Myanmar expels East Timor’s top diplomat over a criminal complaint alleging military abuses
BANGKOK (AP) — Myanmar ’s military government ordered East Timor ’s senior diplomat to leave the country after judicial authorities from the fellow Southeast Asian country accepted a criminal complaint against Myanmar’s armed forces, state media said Monday.
The move sharply escalates tensions between the two countries and is a rare step between members of the Association of Southeast Asian Nations, which East Timor joined only last year.
There was no immediate response from East Timor’s government to efforts to contact it by phone and online for comment.
East Timor, also known as Timor Leste, is Asia’s youngest nation.
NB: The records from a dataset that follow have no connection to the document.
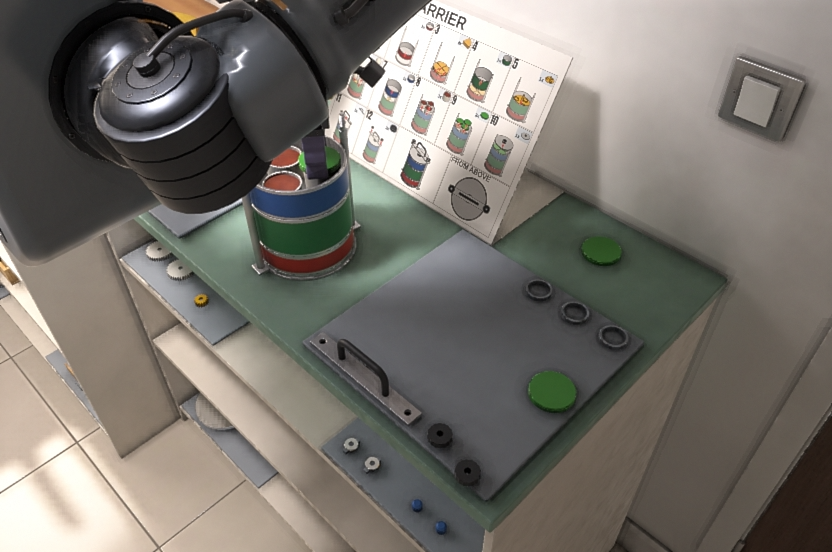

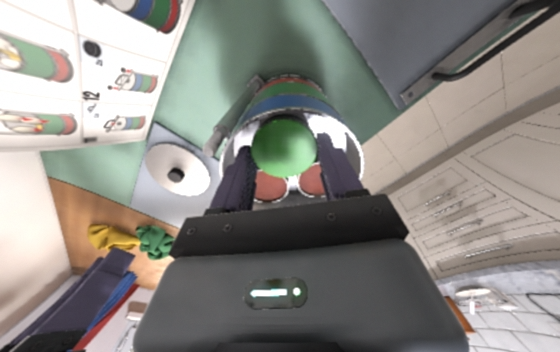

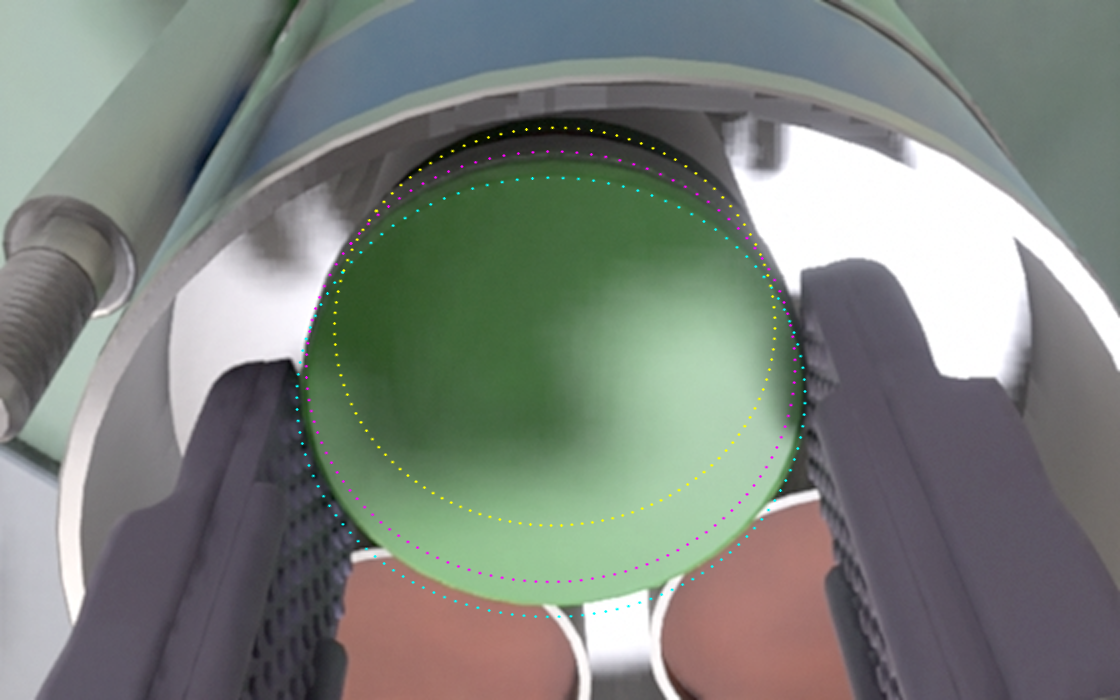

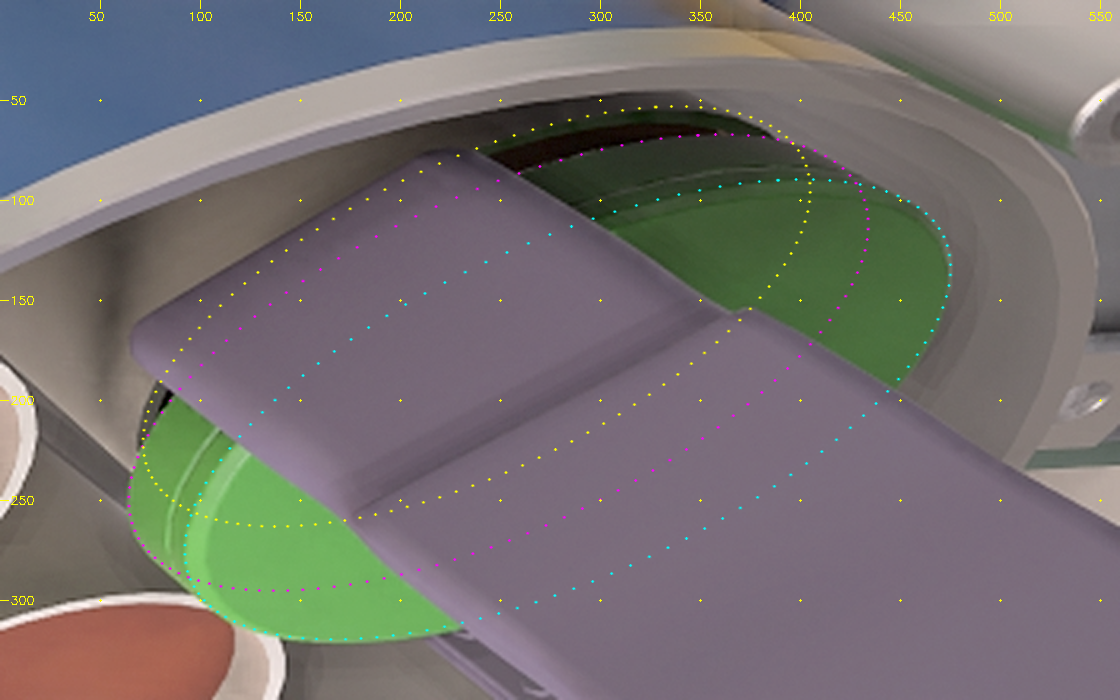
It gained independence from Indonesia in 2002.
A statement from Myanmar’s Foreign Ministry, published in the state-run Myanma Alinn newspaper, said East Timor’s President José Ramos-Horta engaged in mid-January with the members of the Chin Human Rights Organization, which documents alleged abuses especially in Myanmar’s northwestern Chin state.
It said Ramos-Horta’s government accepted a criminal complaint filed by the CHRO against senior members of Myanmar’s military and appointed a senior prosecutor for the group to examine the case, despite what it described as strong condemnation conveyed through diplomatic channels.
Myanmar’s Foreign Ministry on Friday informed Elisio do Rosario de Sousa, the charge d’affaires of East Timor’s Embassy in Yangon, to leave the country no later than Feb. 20, the statement said.
The CHRO, a rights group representing the Chin ethnic minority, said in a Feb. 2 statement that East Timor’s judicial authorities had opened legal proceedings against Myanmar’s military administration, including its leader Senior Gen. Min Aung Hlaing, for alleged war crimes and crimes against humanity.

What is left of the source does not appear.